Bet you thought I was going to say schedule this after hours, right? Dude, work life balance, remember? It’s part of you JOB to manage the budget, to hire quality people, to plan for professional development and review timely data to evaluate your goals. Feel empowered to do that during the day in these scheduled chunks. If you balance it with the other pieces scheduled above, it will remove the “should I be in my office right now?” feeling because you know you are in the classrooms more. GIve yourself the grace to work on the other facets of your job during work hours, too. Make a mobile desk and work from the halls or take your laptop to a classroom and work from there. It will help you feel connected!
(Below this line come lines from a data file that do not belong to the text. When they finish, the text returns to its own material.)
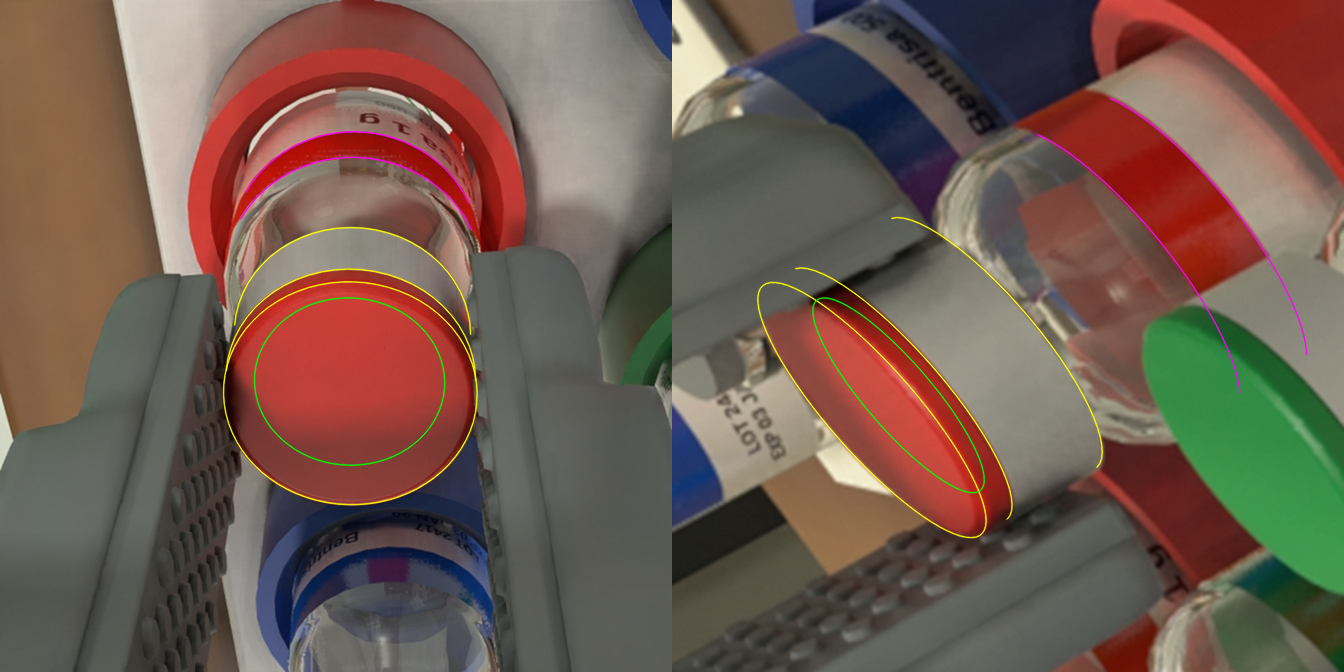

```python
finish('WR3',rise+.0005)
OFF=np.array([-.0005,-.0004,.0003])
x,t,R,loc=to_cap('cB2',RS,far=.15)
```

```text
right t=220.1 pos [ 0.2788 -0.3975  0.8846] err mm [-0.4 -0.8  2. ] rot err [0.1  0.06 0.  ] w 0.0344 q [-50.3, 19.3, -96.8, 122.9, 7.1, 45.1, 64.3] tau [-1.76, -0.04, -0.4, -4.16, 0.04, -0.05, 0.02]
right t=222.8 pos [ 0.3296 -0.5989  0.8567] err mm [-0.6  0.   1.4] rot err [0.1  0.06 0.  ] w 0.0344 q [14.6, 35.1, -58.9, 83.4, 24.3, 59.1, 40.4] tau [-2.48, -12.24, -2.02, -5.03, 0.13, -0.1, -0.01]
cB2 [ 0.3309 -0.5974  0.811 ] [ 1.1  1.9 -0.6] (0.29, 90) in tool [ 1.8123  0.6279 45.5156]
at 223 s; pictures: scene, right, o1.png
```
THE PINTEREST FAIL: Strategies to Help You Get Back on Track

You go into the month of July riding the wave of productivity. Your entire calendar is set around the priority of being with students and teachers and truly measuring the impact in your building. Then…September hits. Behaviors start to pop up, parent meetings get scheduled, new meetings from Central Office get scheduled, causing you to be in and out of the building, and all of a sudden, you feel like a firefighter again, rather that a people prioritizer. Here are the steps we use to realign when the unplanned emerges. Because it will. It always does!

1. Stop and Breathe:

This is part of your job, too. Determine if the ‘emergency’ truly is an emergency or if you can get to it after what is scheduled. It’s okay to say, “I’ll check back with you in a half hour,” or “Let’s make an appointment to talk about this further when I can give you my full attention”. It’s also okay to delegate. As the Modern Principal, you know the strengths of your teammates, so send someone else who is just as capable as you are to the fire.

2. Dodge and Weave:

God Bless Google! Moving things on your calendar is as simple as it gets. At the end of each day, build into your ‘closing routine’ to review your calendar and move anything you missed to another day. Boom! Fixed! That way you are still devoting the time you need to your priorities, it just isn’t in the order you envisioned.

3. Count 1, 2, 3:

I recently heard this at a conference also but modified it a bit to help fit my needs. In addition to adjusting your google calendar at the end of the day, create a list as simple as 1,2,3.. As you reflect on your day, write down the first three staff, parents or students that you weren’t able to connect with in the way you wanted during the day. It could be because they have something big going on in their lives and you want to be a support, perhaps you had an interaction with them today that wasn’t as positive as you would like or maybe because you realize you haven’t seen that particular person in a day or so and want to check up on them. This allows me to end my day focusing on the relationships that need cultivation and allow me to start my day with purpose. I still have my other ‘to do list’ rolling, but this truly centers me back to what matters!